Robert Brunner is the associate dean for innovation and chief disruption officer at the Gies College of Business at the University of Illinois Urbana-Champaign, where he helped spearhead efforts to create iBlock, the first blockchain created by a business school. Brunner spoke with News Bureau business and law editor Phil Ciciora about the potential of blockchain technology for businesses.
There’s been a lot of hype about blockchain technology, which undergirds cryptocurrencies and non-fungible tokens, and its potential to transform industries ranging from health care to government. What is the strategic value of blockchain technology?
The biggest selling point about blockchains is that they’re public and transparent. You can see what’s on them. If you’re an investor, how do you know whether or not to invest in a company? Right now, you’re limited to the offerings that are available to the public such as quarterly reports or statements to the Securities and Exchange Commission. You’re trusting that those reports are fair and accurate, and that they weren’t leaked to a certain group of investors early who front-run the market to reap large profits. So fundamentally, there’s a lot of trust you have to put into the current system. You have to trust that everybody’s playing by the same rules, the data is fair and accurate, and that whoever was auditing those statements and the company’s financials were fair and honest brokers.
You also have to trust that the SEC is going to go after bad actors who misbehave – but meanwhile, you may have made a bad investment, lost money and there’s nothing you can do about it.
Now imagine that a company’s entire financial records were on a blockchain that was transparent. You could go in, audit the books and know instantaneously the value of that company. That kind of transparency highlights the promise of blockchain technology. The same argument could be made for government data, health care data, higher education data and many other industries. There’s a huge opportunity for innovation here, and we certainly don’t want to handcuff startups, researchers, or entrepreneurs to be able to do things because cryptocurrency, which uses blockchain technology, is slumping in the markets right now.
If blockchains are essentially a public, digital ledger, how do you account for security and privacy issues?
There’s a famous saying: “Trust but verify.” What blockchains allow us to do is trust and verify. Now, there will be areas where data must be protected, such as corporate secrets or medical data, which can’t be floating freely visible on a blockchain for the world to see.
But there are blockchain technologies, such as zero-knowledge proofs and layer chains, that hide some or all of the data but enable applications to verify information without compromising security. A simple example would be that you probably don’t want everyone to know how much money you have in your bank account, but you do want a financial entity or an individual to know that you have enough money to pay back a loan. With blockchain technology you could prove your creditworthiness in a matter of seconds rather than a matter of days or weeks in a fair and transparent manner. A zero-knowledge proof, for example, would allow somebody to verify that you have sufficient reserves in your bank account without them knowing your exact balance or your transaction history. A different blockchain could function to verify your salary history.
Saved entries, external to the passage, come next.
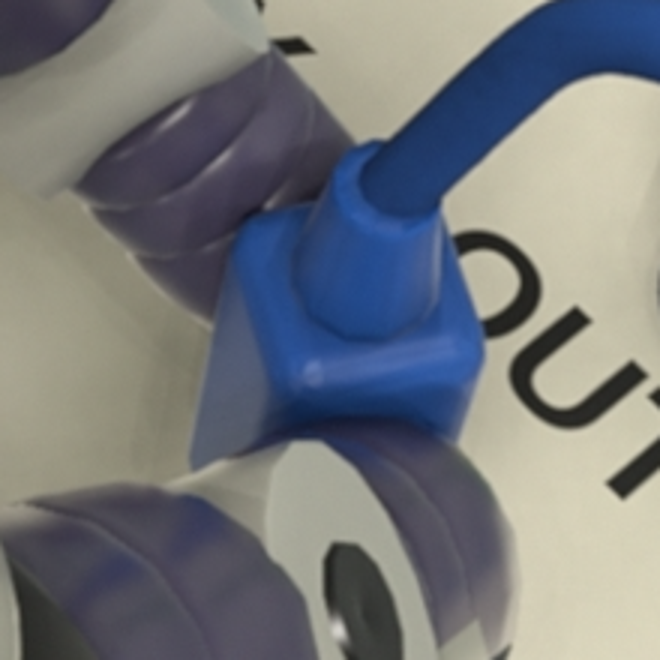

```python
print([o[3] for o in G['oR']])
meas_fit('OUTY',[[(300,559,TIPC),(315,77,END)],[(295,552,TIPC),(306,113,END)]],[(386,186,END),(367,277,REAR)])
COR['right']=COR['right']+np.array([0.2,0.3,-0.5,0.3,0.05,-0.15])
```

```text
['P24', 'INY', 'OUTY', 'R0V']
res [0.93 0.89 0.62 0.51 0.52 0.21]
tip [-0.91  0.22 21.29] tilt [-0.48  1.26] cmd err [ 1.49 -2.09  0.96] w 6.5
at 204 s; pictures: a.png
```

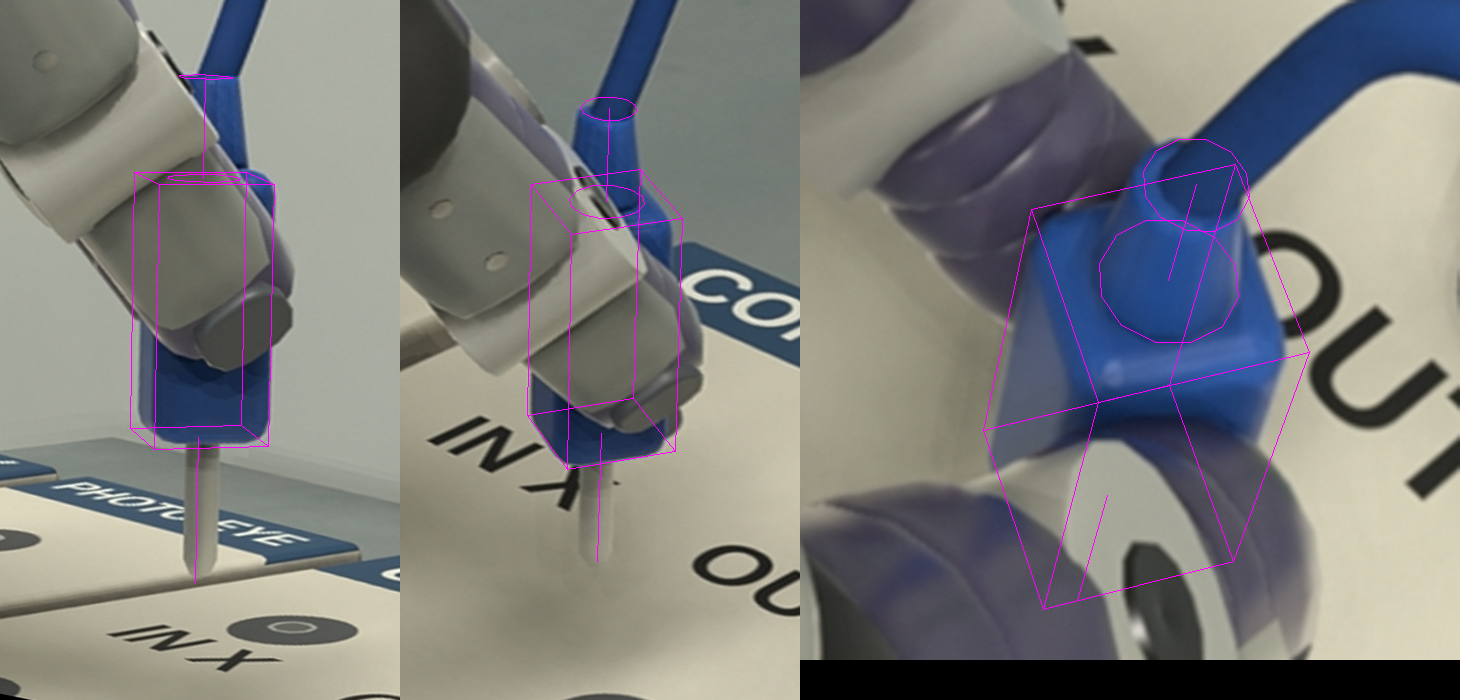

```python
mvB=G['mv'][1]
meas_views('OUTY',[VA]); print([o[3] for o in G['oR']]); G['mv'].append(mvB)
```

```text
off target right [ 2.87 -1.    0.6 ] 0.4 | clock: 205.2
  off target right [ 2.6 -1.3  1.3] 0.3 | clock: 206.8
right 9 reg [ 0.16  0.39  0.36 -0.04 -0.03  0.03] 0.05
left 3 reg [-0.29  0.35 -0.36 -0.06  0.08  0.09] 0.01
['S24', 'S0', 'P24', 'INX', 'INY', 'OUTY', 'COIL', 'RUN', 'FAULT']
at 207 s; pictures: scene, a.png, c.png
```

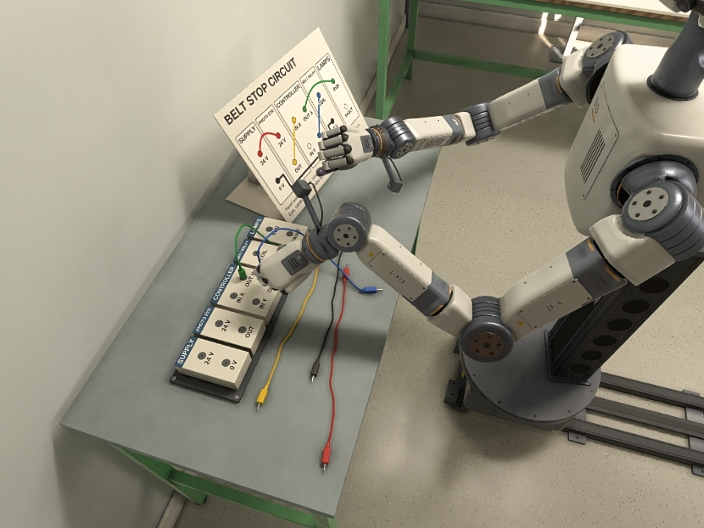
As a result, if your lender were to use a blockchain, you wouldn’t have to share your Social Security number, credit reports and other financial data with a third-party when you’re applying for a mortgage.
Another good example would be high school or college transcripts. Blockchain technology would allow you to provide limited access to that data to specific individuals or organizations. It’s possible that you don’t want everyone in the world to know your grades from your senior year, but it would be great to have a quick, easy way for others to verify your degree or to know the specific classes you took at a given college.
Most people associate NFTs with silly digital photos of bored apes on yachts. Do they have a use beyond pixelized art?
If you’re a musician or an artist, it’s a potential game-changer in terms of building a community with your fans. If you sell your art via an NFT, you will have a direct electronic connection with the people who own your art, which means you can communicate with them. You can continue to drive audience engagement through that connection. As an example, if you have 1,000 motivated fans who would pay you $1,000 a year to purchase your music or your digital art, you’ve just earned a million dollars. And you can continue to grow your audience – or entice your current audience to buy more offerings.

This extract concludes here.